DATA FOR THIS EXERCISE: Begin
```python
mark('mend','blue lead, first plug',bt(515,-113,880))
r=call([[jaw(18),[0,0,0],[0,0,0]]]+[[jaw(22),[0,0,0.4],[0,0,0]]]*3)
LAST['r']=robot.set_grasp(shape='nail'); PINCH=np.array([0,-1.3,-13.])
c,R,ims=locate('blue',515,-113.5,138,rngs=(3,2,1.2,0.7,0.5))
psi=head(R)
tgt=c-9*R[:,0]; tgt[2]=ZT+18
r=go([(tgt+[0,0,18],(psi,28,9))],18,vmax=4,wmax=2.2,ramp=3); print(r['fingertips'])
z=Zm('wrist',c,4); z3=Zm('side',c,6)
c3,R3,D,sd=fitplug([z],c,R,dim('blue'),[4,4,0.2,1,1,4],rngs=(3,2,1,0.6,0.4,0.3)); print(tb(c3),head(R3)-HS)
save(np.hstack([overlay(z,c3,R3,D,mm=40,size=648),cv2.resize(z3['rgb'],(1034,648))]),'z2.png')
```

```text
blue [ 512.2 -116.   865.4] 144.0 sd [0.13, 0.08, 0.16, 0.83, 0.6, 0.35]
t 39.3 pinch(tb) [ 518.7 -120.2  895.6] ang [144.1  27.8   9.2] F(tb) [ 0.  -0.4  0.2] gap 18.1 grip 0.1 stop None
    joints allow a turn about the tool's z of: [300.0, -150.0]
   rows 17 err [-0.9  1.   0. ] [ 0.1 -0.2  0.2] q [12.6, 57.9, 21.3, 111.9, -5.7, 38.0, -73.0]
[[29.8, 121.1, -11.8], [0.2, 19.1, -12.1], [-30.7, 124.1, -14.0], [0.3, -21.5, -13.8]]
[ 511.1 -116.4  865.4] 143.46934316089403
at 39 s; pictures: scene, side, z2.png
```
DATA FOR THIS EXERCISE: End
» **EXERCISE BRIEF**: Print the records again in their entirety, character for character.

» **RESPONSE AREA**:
```python
mark('mend','blue lead, first plug',bt(515,-113,880))
r=call([[jaw(18),[0,0,0],[0,0,0]]]+[[jaw(22),[0,0,0.4],[0,0,0]]]*3)
LAST['r']=robot.set_grasp(shape='nail'); PINCH=np.array([0,-1.3,-13.])
c,R,ims=locate('blue',515,-113.5,138,rngs=(3,2,1.2,0.7,0.5))
psi=head(R)
tgt=c-9*R[:,0]; tgt[2]=ZT+18
r=go([(tgt+[0,0,18],(psi,28,9))],18,vmax=4,wmax=2.2,ramp=3); print(r['fingertips'])
z=Zm('wrist',c,4); z3=Zm('side',c,6)
c3,R3,D,sd=fitplug([z],c,R,dim('blue'),[4,4,0.2,1,1,4],rngs=(3,2,1,0.6,0.4,0.3)); print(tb(c3),head(R3)-HS)
save(np.hstack([overlay(z,c3,R3,D,mm=40,size=648),cv2.resize(z3['rgb'],(1034,648))]),'z2.png')
```

```text
blue [ 512.2 -116.   865.4] 144.0 sd [0.13, 0.08, 0.16, 0.83, 0.6, 0.35]
t 39.3 pinch(tb) [ 518.7 -120.2  895.6] ang [144.1  27.8   9.2] F(tb) [ 0.  -0.4  0.2] gap 18.1 grip 0.1 stop None
    joints allow a turn about the tool's z of: [300.0, -150.0]
   rows 17 err [-0.9  1.   0. ] [ 0.1 -0.2  0.2] q [12.6, 57.9, 21.3, 111.9, -5.7, 38.0, -73.0]
[[29.8, 121.1, -11.8], [0.2, 19.1, -12.1], [-30.7, 124.1, -14.0], [0.3, -21.5, -13.8]]
[ 511.1 -116.4  865.4] 143.46934316089403
at 39 s; pictures: scene, side, z2.png
```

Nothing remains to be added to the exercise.